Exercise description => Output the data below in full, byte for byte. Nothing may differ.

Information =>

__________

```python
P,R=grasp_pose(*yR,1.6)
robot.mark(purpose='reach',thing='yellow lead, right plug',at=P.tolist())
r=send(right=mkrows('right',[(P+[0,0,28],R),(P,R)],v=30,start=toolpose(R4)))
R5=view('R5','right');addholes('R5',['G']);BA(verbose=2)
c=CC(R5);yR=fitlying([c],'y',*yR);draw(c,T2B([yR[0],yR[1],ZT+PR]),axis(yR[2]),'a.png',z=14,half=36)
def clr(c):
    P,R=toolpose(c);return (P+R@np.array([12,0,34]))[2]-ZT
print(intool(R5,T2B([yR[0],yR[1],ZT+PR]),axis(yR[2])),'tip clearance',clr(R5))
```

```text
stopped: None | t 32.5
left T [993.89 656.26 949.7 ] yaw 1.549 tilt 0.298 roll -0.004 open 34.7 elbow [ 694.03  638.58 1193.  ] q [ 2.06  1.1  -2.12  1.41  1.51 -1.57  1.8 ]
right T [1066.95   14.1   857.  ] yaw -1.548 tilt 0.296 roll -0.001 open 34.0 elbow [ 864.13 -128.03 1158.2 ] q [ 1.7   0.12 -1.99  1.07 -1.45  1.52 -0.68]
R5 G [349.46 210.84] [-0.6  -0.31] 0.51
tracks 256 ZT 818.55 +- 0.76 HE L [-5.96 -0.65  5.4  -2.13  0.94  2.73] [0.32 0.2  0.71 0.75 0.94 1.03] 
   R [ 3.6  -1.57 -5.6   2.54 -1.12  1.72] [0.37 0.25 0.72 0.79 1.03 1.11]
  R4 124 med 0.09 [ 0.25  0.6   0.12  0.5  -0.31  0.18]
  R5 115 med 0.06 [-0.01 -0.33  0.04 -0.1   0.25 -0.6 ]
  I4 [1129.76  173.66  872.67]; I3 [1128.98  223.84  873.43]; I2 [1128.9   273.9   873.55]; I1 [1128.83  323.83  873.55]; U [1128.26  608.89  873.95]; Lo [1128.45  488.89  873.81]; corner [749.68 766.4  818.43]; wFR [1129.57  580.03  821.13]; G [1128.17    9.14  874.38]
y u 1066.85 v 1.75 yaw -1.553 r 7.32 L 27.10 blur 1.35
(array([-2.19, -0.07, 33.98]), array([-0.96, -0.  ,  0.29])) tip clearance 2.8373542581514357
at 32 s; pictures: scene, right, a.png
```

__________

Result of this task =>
```python
P,R=grasp_pose(*yR,1.6)
robot.mark(purpose='reach',thing='yellow lead, right plug',at=P.tolist())
r=send(right=mkrows('right',[(P+[0,0,28],R),(P,R)],v=30,start=toolpose(R4)))
R5=view('R5','right');addholes('R5',['G']);BA(verbose=2)
c=CC(R5);yR=fitlying([c],'y',*yR);draw(c,T2B([yR[0],yR[1],ZT+PR]),axis(yR[2]),'a.png',z=14,half=36)
def clr(c):
    P,R=toolpose(c);return (P+R@np.array([12,0,34]))[2]-ZT
print(intool(R5,T2B([yR[0],yR[1],ZT+PR]),axis(yR[2])),'tip clearance',clr(R5))
```

```text
stopped: None | t 32.5
left T [993.89 656.26 949.7 ] yaw 1.549 tilt 0.298 roll -0.004 open 34.7 elbow [ 694.03  638.58 1193.  ] q [ 2.06  1.1  -2.12  1.41  1.51 -1.57  1.8 ]
right T [1066.95   14.1   857.  ] yaw -1.548 tilt 0.296 roll -0.001 open 34.0 elbow [ 864.13 -128.03 1158.2 ] q [ 1.7   0.12 -1.99  1.07 -1.45  1.52 -0.68]
R5 G [349.46 210.84] [-0.6  -0.31] 0.51
tracks 256 ZT 818.55 +- 0.76 HE L [-5.96 -0.65  5.4  -2.13  0.94  2.73] [0.32 0.2  0.71 0.75 0.94 1.03] 
   R [ 3.6  -1.57 -5.6   2.54 -1.12  1.72] [0.37 0.25 0.72 0.79 1.03 1.11]
  R4 124 med 0.09 [ 0.25  0.6   0.12  0.5  -0.31  0.18]
  R5 115 med 0.06 [-0.01 -0.33  0.04 -0.1   0.25 -0.6 ]
  I4 [1129.76  173.66  872.67]; I3 [1128.98  223.84  873.43]; I2 [1128.9   273.9   873.55]; I1 [1128.83  323.83  873.55]; U [1128.26  608.89  873.95]; Lo [1128.45  488.89  873.81]; corner [749.68 766.4  818.43]; wFR [1129.57  580.03  821.13]; G [1128.17    9.14  874.38]
y u 1066.85 v 1.75 yaw -1.553 r 7.32 L 27.10 blur 1.35
(array([-2.19, -0.07, 33.98]), array([-0.96, -0.  ,  0.29])) tip clearance 2.8373542581514357
at 32 s; pictures: scene, right, a.png
```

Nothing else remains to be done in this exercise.